Please follow the University Policy on Notetaking. You are encouraged to use course materials to teach something to a personal friend, for personal use, in your research, etc. However, you are strictly prohibited from uploading course-related material (including your own solutions and notes taken from discussion or lecture) to websites such as CourseHero or Chegg, which monetize on copyrighted material without instructor permission. Doing so will be considered academic misconduct and will result in a referral to the Center of Student Conduct. It is also grounds for immediately failing the course because of the violation of engineering ethics involved (misrepresentation of ownership or authorization).


Inclusion

We believe in the crucial importance of creating a learning environment that is welcoming and respectful to students of all backgrounds. The following are specific steps that will help us in achieving this goal:
  • If you feel your academic performance has been impacted negatively due to a lack of inclusion, or due to experiences outside of class such as current events or family matters, please reach out to the instructors and staff. We expect you to keep up with the course, but understand that sometimes external events can interfere with that and we will try to accomodate.
  • If something happens in the course that runs counter to the goal of making every properly prepared and hard working student feel safe, respected, and welcome, please contact the professor; if you don't feel comfortable contacting course staff, you can fill out this form to anonymously let the department know.
  • You may also consult a departmental Faculty Equity Advisor, or fill out the anonymous feedback form for the College of Engineering for equity and inclusion related feedback.
  • If you have a preferred name or set of pronouns that differ from your legal name, you may designate a preferred name for the classroom by following these steps.
  • As a member of the EECS 182/282A community, please realize that you have an important duty to help other students feel respected in helping create an inclusive learning environment.


Enrollment

The course staff does not control enrollment, with one exception. We can drop students from the course that are insufficiently engaged at the start of the course. For 182/282A, insufficient engagement will be judged on the basis of not doing HW0 sincerely and completely by the deadline. If you complete HW0 and submit it to gradescope, then you will be considered sufficiently engaged with the course. If you do not do HW0, then you will be deemed to be insufficiently engaged and could be dropped from the course to make room for students on the waitlist that are sufficiently engaged.

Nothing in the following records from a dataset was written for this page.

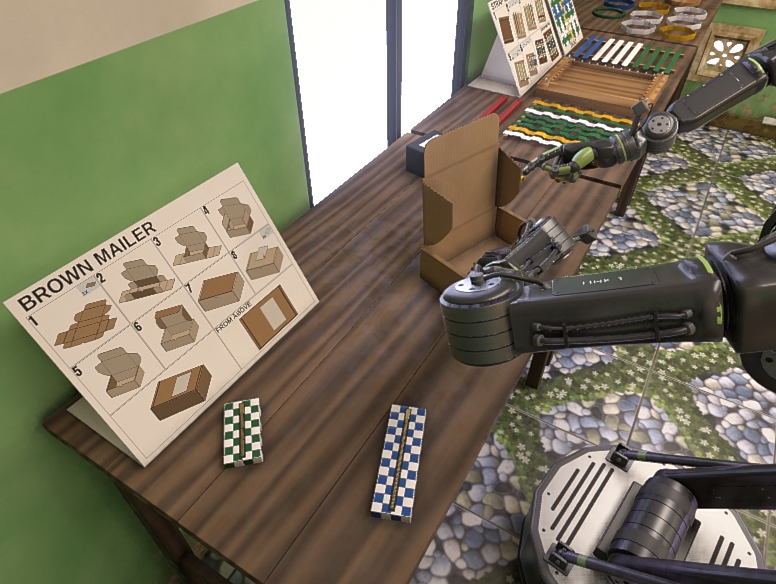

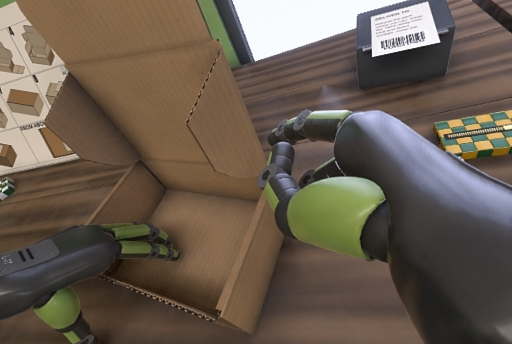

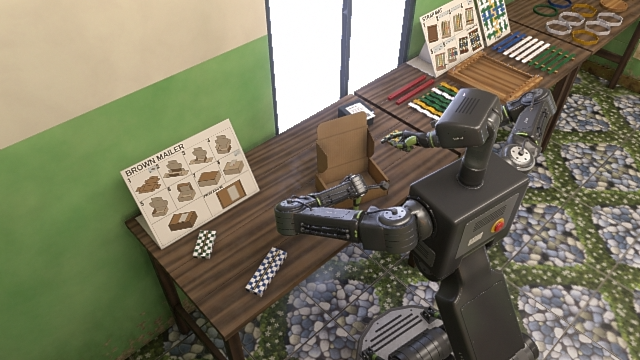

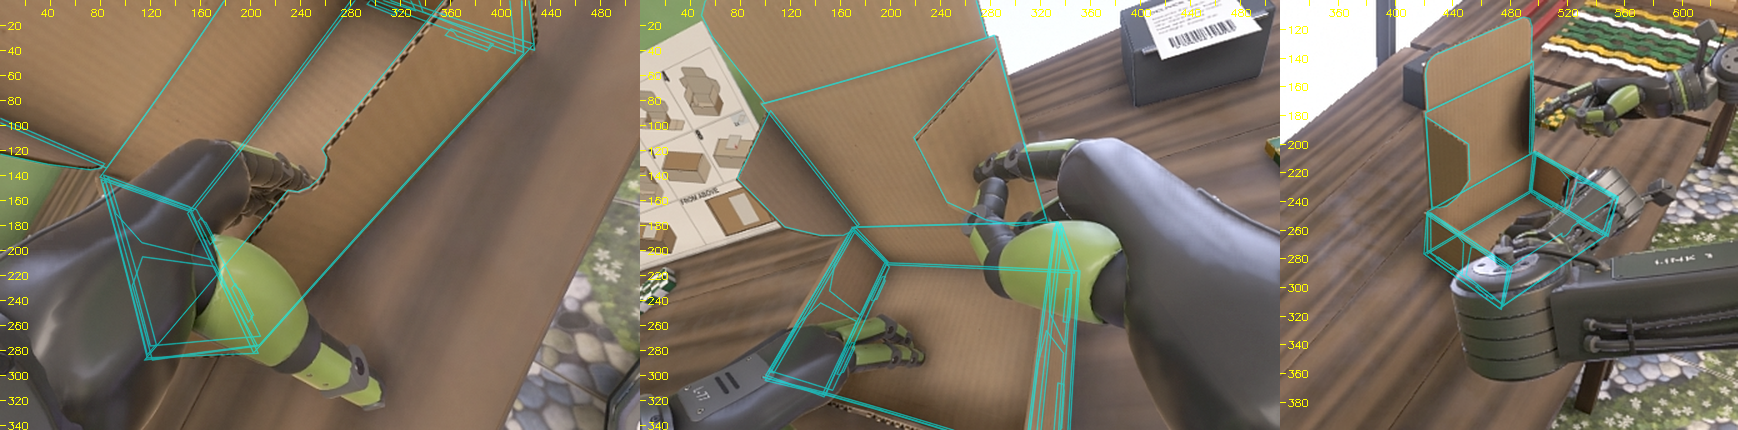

For students on the waitlist, please participate in the course as though you are in it. We expect many students to drop as is typical in advanced high workload courses of this type. If pre-pandemic past experience is any indication, enough students will drop so that everyone on the waitlist who is still interested will likely get enrolled. Of course, we don't know how well pre-pandemic experience extrapolates to now, so reality might be different.

For concurrent enrollment students, your applications will be processed by whatever process the department sets up. We hope that everyone gets in who is adequately prepared to take the class and put in the work that will be demanded from you. We are basically awaiting funds from the department to let us do this as well as having qualified TAs to hire.